Gosto de imaginar que ilhas significam-se ― fazem-se dizer por signos ― mediante barcos que se aventuram nas águas que as separam, mas também as unem: as águas podem ser oceânicas ou simples veredas, salgadas ou doces, profundas, turbulentas e mais difíceis de navegar, ou arroios cristalinos que escorrem transparentes entre pedras e vegetação de grande frescor. Os barcos, as palavras. E tudo o mais que diz respeito à palavra afeto, no sentido de afetar, atravessar. Escrever e ler são pontas de ilhas que se fazem significar ― os trajetos dependem dos barcos, das ilhas, das águas que as separam. Este blog não pretende nada, exceto lançar barcos que eventualmente alcancem outras ilhas. Barquinhos de papel.
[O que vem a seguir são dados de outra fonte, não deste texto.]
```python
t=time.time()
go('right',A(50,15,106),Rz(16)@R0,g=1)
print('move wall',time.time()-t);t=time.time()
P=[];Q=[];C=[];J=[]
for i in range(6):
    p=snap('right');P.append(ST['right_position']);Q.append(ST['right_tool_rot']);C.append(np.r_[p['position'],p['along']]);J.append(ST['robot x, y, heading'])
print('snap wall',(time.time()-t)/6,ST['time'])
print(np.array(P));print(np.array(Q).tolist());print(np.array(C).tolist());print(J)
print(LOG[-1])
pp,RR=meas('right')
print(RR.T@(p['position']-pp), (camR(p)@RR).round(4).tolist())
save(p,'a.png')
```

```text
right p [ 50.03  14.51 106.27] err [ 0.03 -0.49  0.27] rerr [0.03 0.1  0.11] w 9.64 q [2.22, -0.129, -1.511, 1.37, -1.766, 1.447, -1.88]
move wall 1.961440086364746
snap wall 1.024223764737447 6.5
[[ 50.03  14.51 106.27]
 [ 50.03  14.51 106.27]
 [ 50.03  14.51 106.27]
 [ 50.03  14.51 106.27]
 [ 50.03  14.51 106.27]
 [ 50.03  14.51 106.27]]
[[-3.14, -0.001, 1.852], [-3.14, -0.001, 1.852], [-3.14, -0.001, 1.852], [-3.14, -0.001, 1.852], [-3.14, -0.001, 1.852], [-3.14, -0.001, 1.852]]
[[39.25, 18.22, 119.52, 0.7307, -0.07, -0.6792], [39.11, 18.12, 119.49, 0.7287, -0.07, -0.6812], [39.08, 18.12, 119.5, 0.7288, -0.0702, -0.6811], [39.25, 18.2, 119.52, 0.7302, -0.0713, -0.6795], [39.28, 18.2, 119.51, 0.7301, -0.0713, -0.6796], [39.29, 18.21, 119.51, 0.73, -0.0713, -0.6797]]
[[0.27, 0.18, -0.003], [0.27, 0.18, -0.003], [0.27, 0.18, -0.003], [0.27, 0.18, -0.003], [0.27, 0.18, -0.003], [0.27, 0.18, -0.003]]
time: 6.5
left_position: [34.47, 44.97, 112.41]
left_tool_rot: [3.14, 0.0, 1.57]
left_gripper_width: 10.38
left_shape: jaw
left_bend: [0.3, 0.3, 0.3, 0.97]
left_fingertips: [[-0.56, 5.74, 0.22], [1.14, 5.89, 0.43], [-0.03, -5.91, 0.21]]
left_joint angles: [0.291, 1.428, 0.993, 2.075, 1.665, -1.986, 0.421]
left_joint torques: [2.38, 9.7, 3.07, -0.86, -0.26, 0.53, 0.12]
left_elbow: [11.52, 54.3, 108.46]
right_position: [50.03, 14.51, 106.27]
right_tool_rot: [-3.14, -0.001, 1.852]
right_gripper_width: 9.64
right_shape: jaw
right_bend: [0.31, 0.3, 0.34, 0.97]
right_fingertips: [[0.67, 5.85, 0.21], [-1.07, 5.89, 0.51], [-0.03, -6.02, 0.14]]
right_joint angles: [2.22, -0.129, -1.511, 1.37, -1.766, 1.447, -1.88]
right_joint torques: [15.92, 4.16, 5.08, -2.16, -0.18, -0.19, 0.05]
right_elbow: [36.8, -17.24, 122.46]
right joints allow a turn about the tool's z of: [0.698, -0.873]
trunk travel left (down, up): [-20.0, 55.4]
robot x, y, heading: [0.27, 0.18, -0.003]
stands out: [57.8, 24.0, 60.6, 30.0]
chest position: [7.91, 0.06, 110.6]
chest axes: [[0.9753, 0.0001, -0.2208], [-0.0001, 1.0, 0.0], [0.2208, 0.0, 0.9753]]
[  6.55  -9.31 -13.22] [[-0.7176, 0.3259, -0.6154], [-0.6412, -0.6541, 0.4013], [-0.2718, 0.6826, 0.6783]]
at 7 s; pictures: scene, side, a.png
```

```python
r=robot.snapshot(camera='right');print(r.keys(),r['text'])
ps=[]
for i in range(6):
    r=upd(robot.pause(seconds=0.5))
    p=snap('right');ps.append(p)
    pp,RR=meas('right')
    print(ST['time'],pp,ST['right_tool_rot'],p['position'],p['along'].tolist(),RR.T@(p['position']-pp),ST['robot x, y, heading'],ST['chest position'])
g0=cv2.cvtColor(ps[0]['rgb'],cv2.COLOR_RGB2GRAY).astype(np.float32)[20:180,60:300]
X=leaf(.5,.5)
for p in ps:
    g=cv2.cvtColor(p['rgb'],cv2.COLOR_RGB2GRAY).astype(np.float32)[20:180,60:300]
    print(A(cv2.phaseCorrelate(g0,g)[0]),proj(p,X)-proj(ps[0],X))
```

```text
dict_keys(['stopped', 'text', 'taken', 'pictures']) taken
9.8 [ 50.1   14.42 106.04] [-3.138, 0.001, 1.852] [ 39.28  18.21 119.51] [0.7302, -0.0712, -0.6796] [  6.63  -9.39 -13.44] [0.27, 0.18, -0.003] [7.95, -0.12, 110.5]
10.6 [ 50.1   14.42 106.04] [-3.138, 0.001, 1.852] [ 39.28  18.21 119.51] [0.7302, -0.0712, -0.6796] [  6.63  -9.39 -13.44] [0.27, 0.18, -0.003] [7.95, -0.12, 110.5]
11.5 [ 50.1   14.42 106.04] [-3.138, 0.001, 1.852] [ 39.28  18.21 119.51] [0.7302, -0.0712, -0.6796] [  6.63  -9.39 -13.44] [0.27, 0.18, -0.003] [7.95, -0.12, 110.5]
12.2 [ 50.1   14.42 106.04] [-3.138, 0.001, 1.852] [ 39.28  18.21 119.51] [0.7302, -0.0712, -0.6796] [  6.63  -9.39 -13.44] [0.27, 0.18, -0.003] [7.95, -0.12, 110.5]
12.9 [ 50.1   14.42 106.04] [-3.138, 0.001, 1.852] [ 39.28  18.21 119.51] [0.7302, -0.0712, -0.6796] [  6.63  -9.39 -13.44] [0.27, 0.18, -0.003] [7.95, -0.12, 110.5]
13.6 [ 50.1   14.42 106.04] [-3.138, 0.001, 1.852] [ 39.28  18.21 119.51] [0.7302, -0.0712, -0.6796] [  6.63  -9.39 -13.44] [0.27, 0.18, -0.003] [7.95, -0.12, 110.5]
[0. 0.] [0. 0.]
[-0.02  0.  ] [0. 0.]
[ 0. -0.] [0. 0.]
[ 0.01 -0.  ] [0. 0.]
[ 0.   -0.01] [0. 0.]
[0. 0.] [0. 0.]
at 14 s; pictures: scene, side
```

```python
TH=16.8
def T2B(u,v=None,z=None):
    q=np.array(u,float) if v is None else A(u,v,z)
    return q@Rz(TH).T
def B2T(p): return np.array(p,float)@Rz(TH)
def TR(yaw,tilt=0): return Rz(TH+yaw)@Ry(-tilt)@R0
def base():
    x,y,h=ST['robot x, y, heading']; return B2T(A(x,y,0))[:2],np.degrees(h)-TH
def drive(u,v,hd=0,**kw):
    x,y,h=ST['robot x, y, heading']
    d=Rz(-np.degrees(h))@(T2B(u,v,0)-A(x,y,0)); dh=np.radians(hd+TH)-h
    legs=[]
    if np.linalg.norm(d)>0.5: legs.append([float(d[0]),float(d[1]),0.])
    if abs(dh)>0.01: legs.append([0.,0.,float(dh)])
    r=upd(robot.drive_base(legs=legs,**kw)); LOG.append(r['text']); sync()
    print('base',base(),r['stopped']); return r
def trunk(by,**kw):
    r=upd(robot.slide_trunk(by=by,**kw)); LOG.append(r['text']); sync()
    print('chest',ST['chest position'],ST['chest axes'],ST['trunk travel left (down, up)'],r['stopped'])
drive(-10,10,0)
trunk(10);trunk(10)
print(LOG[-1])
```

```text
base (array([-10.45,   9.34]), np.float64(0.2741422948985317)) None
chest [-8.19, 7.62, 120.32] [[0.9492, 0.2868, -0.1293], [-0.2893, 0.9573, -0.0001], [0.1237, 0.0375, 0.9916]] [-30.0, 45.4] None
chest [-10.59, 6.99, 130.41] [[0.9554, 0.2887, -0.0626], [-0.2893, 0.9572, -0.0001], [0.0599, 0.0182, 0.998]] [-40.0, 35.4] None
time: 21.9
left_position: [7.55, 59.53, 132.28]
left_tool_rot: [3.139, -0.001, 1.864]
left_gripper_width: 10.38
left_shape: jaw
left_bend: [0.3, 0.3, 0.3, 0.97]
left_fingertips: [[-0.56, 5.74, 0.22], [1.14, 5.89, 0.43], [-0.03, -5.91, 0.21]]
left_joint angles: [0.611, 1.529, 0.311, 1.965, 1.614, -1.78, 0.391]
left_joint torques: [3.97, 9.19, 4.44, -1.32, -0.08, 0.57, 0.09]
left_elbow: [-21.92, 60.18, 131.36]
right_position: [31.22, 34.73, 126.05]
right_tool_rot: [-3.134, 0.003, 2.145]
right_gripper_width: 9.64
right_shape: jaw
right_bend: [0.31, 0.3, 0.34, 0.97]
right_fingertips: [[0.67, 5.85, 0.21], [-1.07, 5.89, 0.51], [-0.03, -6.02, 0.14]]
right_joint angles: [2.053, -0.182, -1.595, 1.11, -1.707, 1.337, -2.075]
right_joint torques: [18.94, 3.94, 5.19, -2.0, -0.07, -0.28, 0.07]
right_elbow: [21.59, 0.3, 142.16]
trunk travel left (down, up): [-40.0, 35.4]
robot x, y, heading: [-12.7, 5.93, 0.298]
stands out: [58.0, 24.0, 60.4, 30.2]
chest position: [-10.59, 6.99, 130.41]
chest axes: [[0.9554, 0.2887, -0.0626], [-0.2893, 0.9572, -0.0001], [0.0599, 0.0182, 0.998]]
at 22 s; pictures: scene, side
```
quinta-feira, 16 de junho de 2011

até onde vai o que se pode contar

Eu já vivi coisas intensamente bonitas. Porque eram muito bonitas, sua melhor tradução era a alegria, que prima por um brilho diferente nos olhos, um desejo maior de viver. Ocorre que a tradução da tradução, ou seja, a expressão da alegria em palavras, nem sempre tem a sorte de encontrar, efetivamente, para dizer com Fernando Pessoa, ouvidos de gente. Um desastre desses me aconteceu, em circunstâncias que tornaram tudo um pouco mais insólito. E se quem causou a alegria havia deflagrado-a justamente por sua singularidade, tanto mais detestável se tornou o outro lado da ponta, a quem entreguei, em forma de palavras, minha alegria. É incrível como as pessoas incapacitadas para a alegria não suportam vê-la na expressão do outro, no outro que a experimenta, e fazem de tudo para roubá-la, não para tomá-la para si, porque isto é impossível, mas para jogá-la na primeira lata de lixo, com as quais mantêm um pacto de higienizar o mundo por meio da vigilância, qualquer que seja ela. Hoje, ao voltar para casa, ao me ver temporariamente suspensa do mundo num meio de transporte, lembrei-me de como foi estranho ter frequentado esses extremos: o detestável se tornando mais detestável em contraste com o  agradável; este tornando-se mais desejável pela presença do detestável. Eu já vivi coisas muito bonitas, mas precisei pagar o preço da interpretação (aquela que arranca sentidos feito fórceps) para saber que nem tudo pode ser contado, que a beleza é rara. Como falar (deixar falar) a beleza se as sentinelas estão sempre vigilantes? Que ao menos seja permitido dizer que já se viveu coisas intensamente belas.